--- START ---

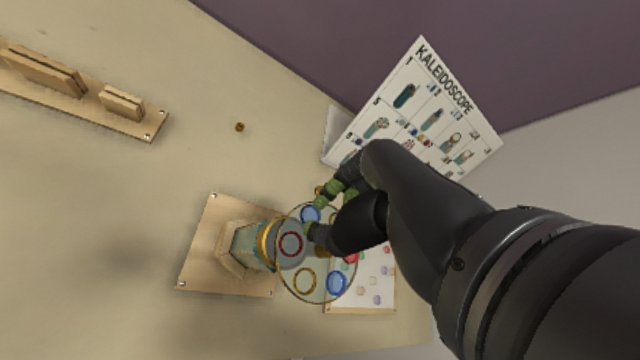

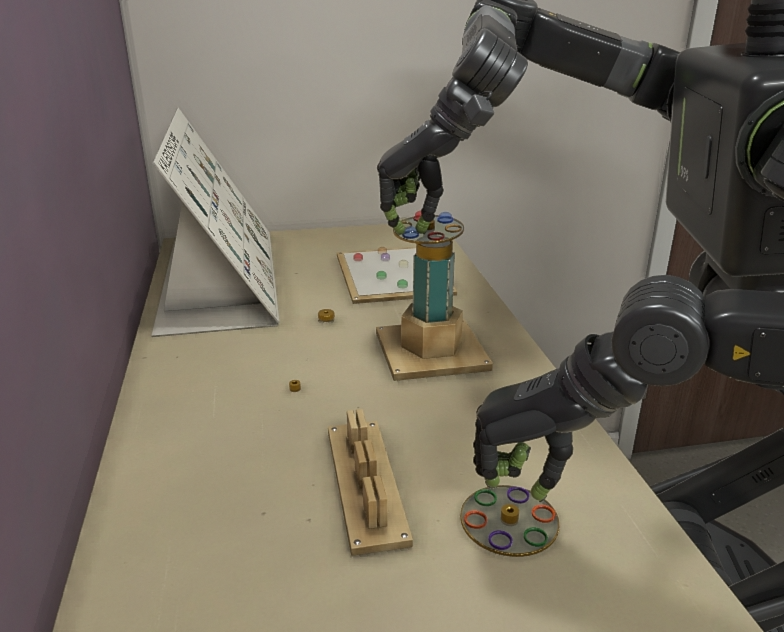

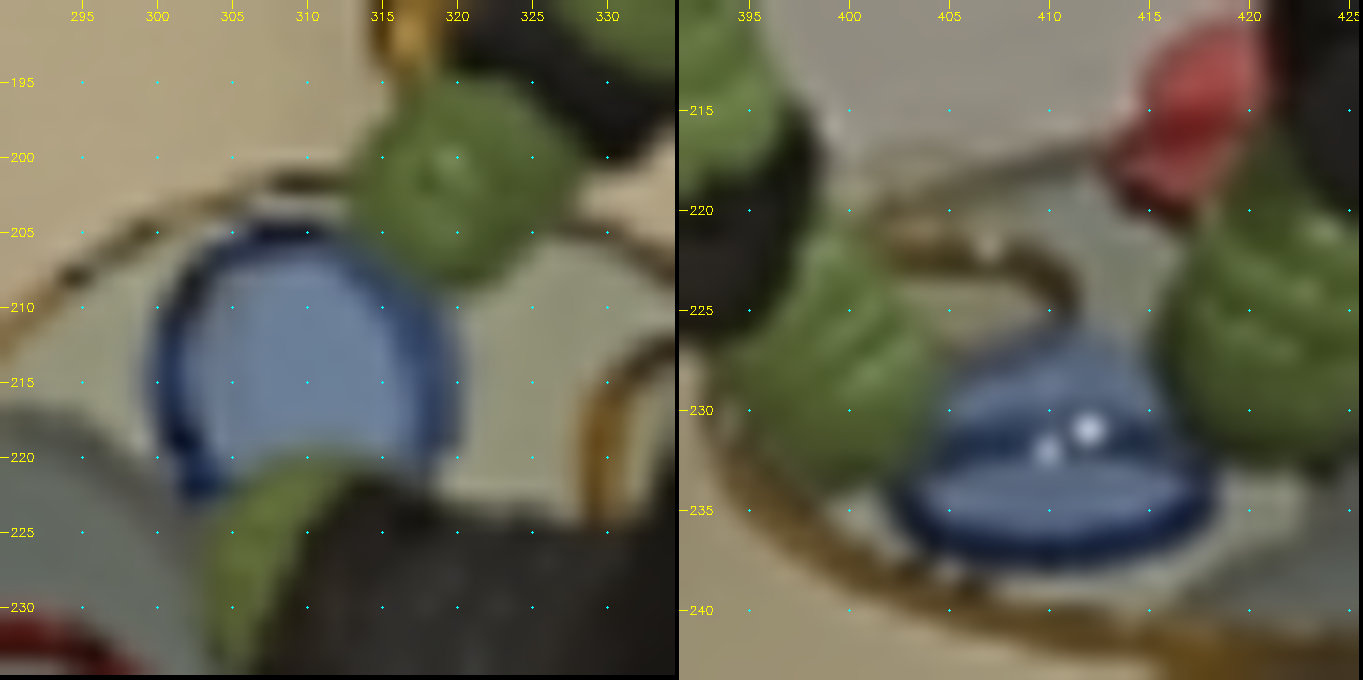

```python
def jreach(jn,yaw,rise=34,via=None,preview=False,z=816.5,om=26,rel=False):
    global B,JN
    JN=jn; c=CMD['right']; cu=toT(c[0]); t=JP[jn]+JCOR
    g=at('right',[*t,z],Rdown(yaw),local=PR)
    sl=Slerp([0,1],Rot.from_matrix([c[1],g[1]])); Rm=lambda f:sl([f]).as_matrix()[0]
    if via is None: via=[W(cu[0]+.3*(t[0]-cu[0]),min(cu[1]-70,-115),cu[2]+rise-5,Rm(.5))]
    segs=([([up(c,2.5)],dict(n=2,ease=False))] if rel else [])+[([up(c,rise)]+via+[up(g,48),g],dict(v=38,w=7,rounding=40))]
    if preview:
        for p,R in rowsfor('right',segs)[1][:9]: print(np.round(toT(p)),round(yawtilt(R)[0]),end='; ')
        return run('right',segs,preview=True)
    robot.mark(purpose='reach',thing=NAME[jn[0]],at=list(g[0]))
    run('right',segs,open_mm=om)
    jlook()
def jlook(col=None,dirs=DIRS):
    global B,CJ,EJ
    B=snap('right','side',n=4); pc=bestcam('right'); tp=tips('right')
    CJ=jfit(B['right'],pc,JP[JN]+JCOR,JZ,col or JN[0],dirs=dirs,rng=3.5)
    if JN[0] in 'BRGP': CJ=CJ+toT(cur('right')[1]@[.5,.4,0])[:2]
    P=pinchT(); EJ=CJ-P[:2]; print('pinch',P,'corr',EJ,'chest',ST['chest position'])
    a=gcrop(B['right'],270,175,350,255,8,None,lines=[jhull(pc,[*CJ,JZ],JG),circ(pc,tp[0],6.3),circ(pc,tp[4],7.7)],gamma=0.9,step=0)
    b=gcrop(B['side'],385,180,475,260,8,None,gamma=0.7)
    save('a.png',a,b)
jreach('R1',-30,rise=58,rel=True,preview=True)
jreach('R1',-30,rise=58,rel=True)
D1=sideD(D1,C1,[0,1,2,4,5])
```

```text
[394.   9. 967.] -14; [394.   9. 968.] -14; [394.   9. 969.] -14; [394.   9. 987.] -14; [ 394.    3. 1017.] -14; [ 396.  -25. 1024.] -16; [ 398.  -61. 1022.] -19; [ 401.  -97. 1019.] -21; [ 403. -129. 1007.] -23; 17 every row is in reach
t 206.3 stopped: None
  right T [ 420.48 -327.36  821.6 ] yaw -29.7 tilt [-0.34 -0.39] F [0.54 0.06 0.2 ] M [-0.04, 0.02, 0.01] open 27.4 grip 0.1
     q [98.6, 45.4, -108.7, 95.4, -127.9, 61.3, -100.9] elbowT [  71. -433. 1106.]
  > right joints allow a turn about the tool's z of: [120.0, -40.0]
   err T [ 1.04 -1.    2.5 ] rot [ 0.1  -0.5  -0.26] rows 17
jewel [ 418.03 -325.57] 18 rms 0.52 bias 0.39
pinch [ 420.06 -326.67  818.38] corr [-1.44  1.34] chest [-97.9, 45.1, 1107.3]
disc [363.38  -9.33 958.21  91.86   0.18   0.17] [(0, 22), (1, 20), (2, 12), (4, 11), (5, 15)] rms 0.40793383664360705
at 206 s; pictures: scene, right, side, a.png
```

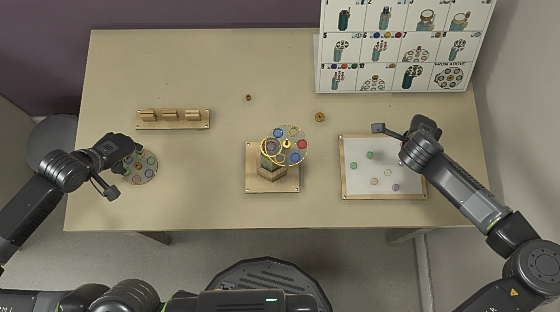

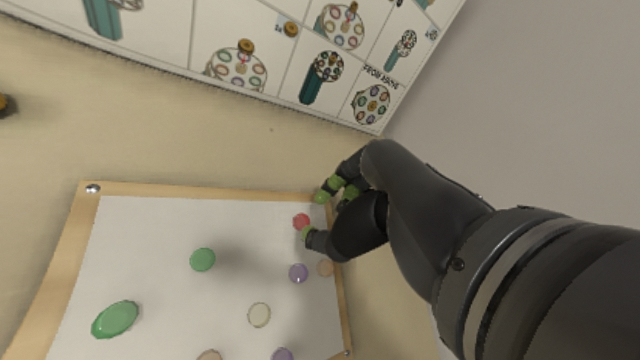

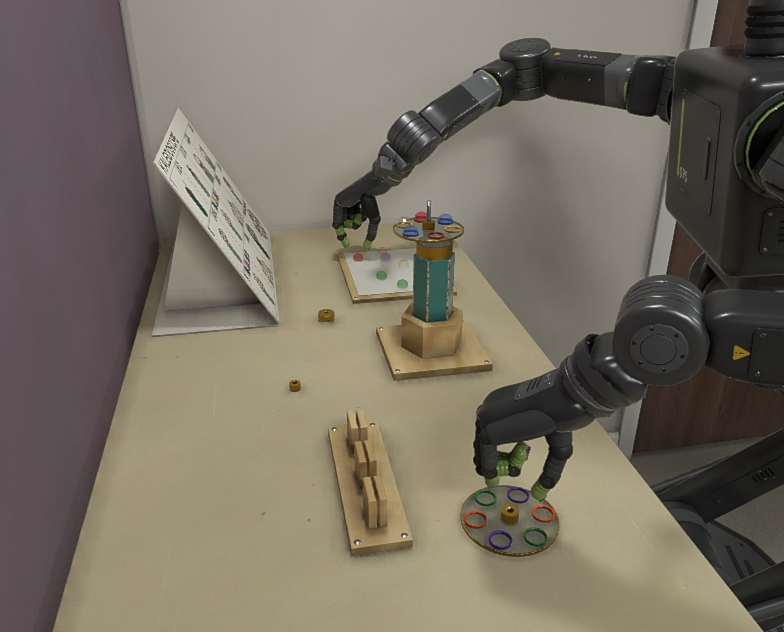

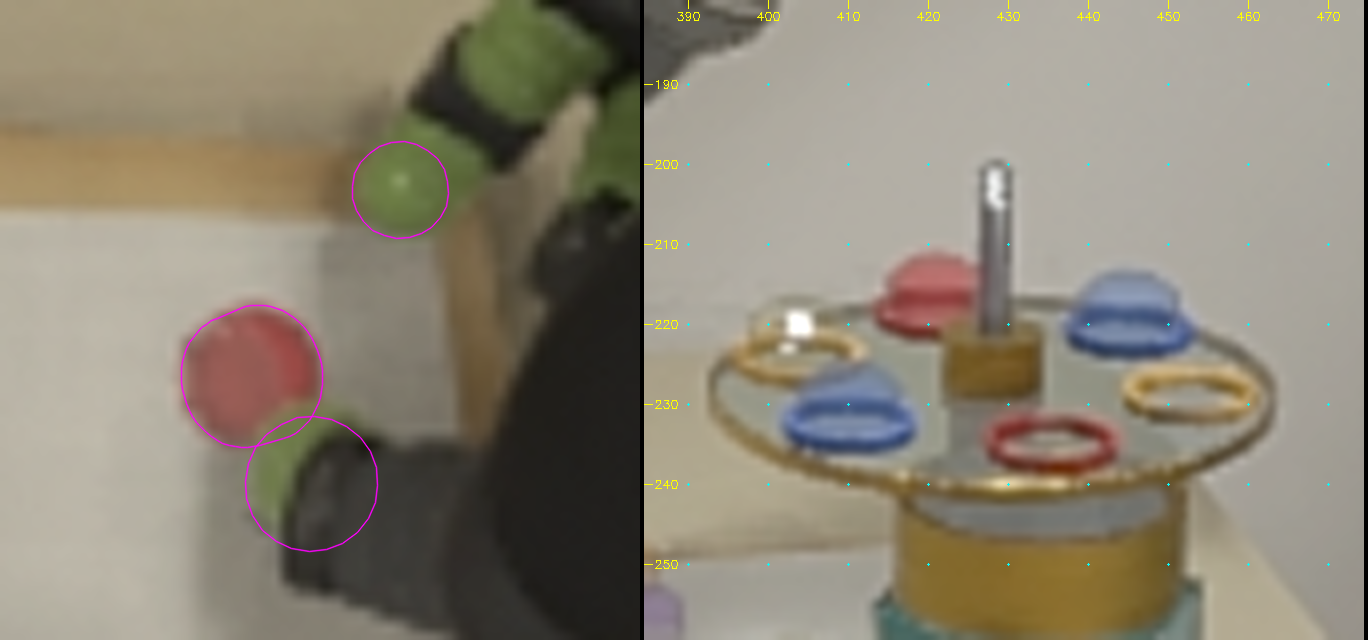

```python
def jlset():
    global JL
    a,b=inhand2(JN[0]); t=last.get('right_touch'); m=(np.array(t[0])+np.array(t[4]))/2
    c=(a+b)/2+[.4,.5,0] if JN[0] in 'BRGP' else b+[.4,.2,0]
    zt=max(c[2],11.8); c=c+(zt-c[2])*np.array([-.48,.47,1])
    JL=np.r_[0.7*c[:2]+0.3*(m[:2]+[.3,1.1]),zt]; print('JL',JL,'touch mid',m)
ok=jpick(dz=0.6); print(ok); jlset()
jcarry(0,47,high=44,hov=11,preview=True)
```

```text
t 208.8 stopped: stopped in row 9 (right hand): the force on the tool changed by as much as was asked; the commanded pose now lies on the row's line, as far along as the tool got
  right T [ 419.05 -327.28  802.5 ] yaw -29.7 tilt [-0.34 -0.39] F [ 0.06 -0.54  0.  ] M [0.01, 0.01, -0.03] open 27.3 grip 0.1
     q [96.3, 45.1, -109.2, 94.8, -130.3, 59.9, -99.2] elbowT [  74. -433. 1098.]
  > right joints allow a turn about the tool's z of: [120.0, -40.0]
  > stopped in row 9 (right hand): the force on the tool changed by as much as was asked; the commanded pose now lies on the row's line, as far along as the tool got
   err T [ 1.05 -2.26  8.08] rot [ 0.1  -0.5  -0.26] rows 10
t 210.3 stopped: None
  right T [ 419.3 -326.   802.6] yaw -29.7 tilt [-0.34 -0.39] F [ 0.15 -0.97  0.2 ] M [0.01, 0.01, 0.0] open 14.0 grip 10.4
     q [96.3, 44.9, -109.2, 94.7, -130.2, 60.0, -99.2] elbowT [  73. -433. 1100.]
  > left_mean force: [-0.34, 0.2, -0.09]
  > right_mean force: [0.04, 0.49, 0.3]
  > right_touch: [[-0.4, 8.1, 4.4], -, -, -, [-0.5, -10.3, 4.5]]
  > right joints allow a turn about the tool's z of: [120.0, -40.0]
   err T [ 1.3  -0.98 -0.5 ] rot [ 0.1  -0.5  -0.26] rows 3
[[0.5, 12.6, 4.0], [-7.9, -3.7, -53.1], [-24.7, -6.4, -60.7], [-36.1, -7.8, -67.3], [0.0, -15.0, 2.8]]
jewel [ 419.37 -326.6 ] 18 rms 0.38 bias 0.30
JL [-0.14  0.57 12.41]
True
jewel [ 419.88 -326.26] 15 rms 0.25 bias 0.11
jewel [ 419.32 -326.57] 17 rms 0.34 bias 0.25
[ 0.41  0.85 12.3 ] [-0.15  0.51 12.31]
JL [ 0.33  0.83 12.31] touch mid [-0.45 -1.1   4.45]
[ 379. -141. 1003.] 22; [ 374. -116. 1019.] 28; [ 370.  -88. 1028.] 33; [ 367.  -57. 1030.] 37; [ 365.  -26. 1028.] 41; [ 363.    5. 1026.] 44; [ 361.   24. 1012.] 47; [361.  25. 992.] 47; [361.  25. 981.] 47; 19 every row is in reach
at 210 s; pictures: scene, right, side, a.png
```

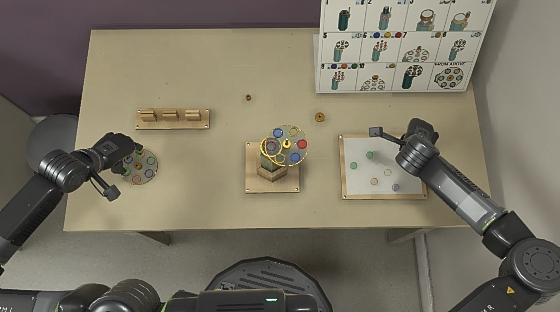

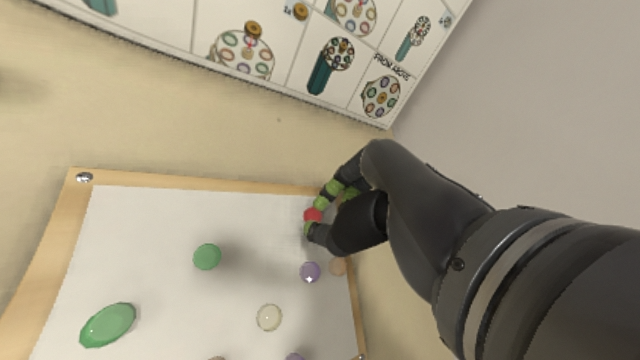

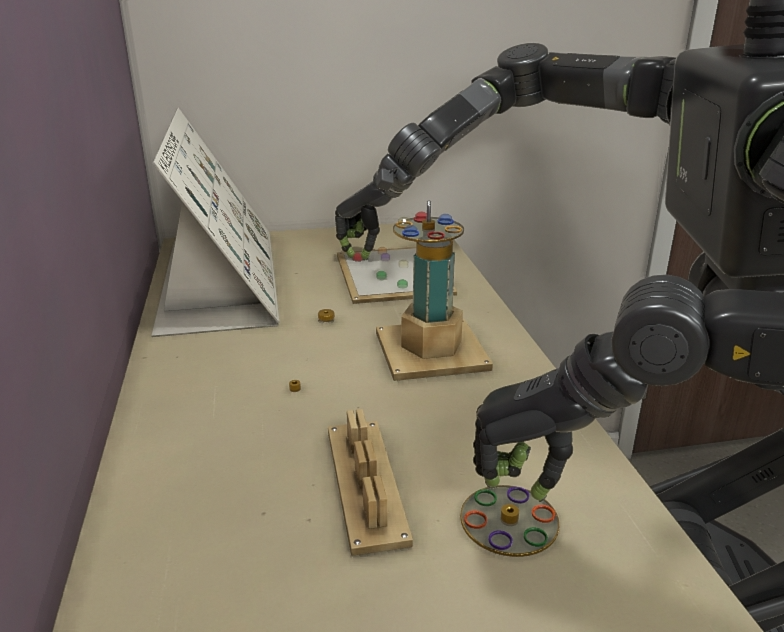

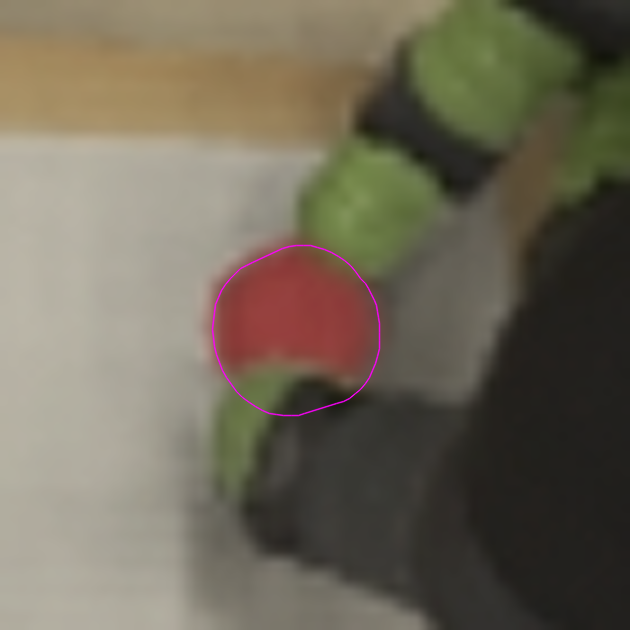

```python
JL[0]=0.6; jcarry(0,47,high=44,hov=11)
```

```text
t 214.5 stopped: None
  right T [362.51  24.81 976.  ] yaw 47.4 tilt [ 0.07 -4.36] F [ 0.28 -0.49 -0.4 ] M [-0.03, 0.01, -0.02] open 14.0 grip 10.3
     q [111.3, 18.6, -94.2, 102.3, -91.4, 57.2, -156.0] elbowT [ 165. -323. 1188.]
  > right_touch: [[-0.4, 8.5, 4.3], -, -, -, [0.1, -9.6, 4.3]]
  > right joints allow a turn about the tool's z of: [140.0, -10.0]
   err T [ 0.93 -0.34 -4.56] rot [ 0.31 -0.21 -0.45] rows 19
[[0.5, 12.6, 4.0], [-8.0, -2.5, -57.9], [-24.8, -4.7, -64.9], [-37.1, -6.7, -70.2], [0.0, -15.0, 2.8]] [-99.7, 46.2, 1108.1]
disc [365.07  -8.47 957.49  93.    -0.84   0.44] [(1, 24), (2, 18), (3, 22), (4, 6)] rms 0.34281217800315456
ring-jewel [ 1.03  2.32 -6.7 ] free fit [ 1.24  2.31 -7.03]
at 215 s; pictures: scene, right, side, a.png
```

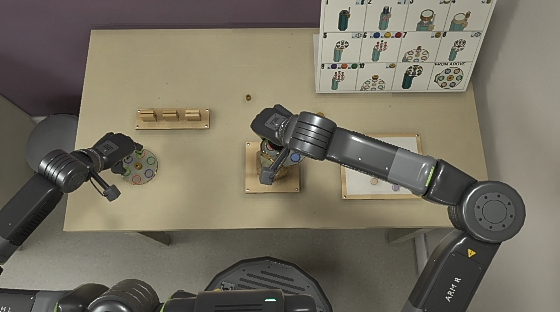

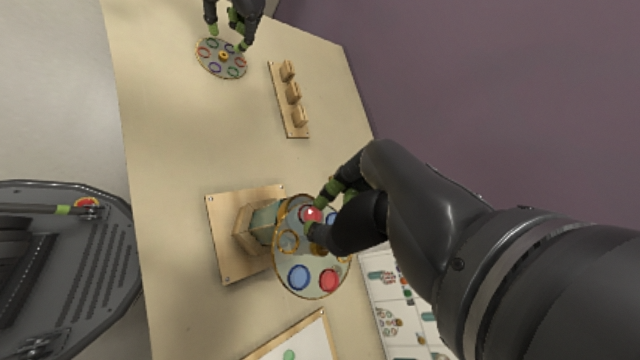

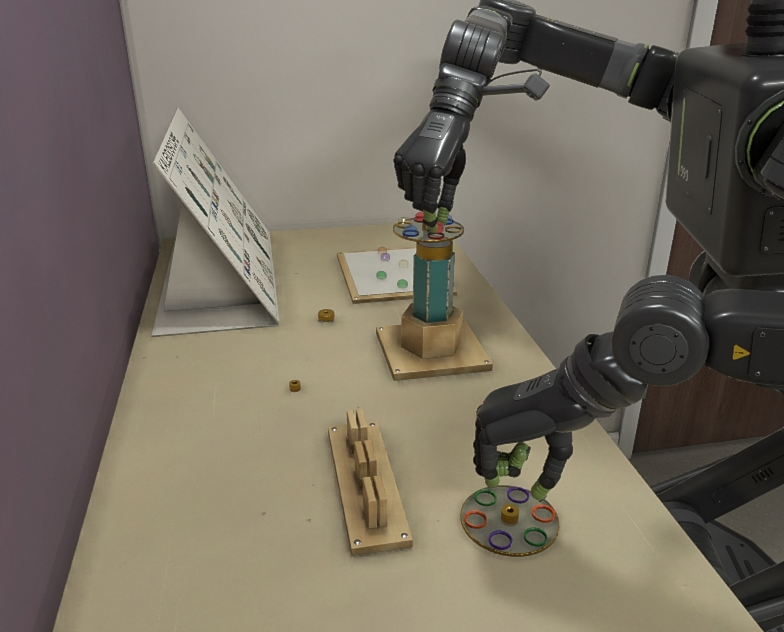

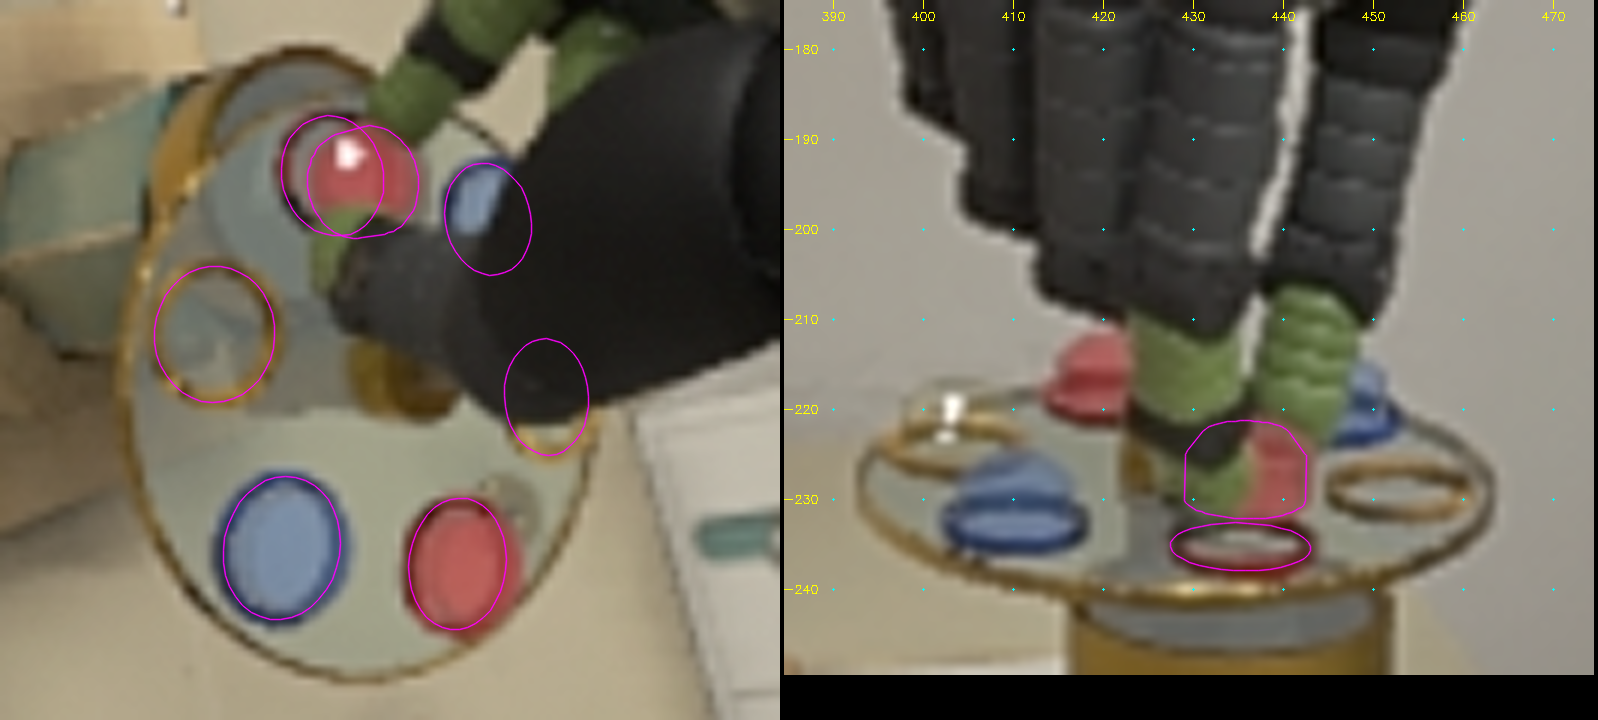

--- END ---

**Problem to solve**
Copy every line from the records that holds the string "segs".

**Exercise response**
    segs=([([up(c,2.5)],dict(n=2,ease=False))] if rel else [])+[([up(c,rise)]+via+[up(g,48),g],dict(v=38,w=7,rounding=40))]
        for p,R in rowsfor('right',segs)[1][:9]: print(np.round(toT(p)),round(yawtilt(R)[0]),end='; ')
        return run('right',segs,preview=True)
    run('right',segs,open_mm=om)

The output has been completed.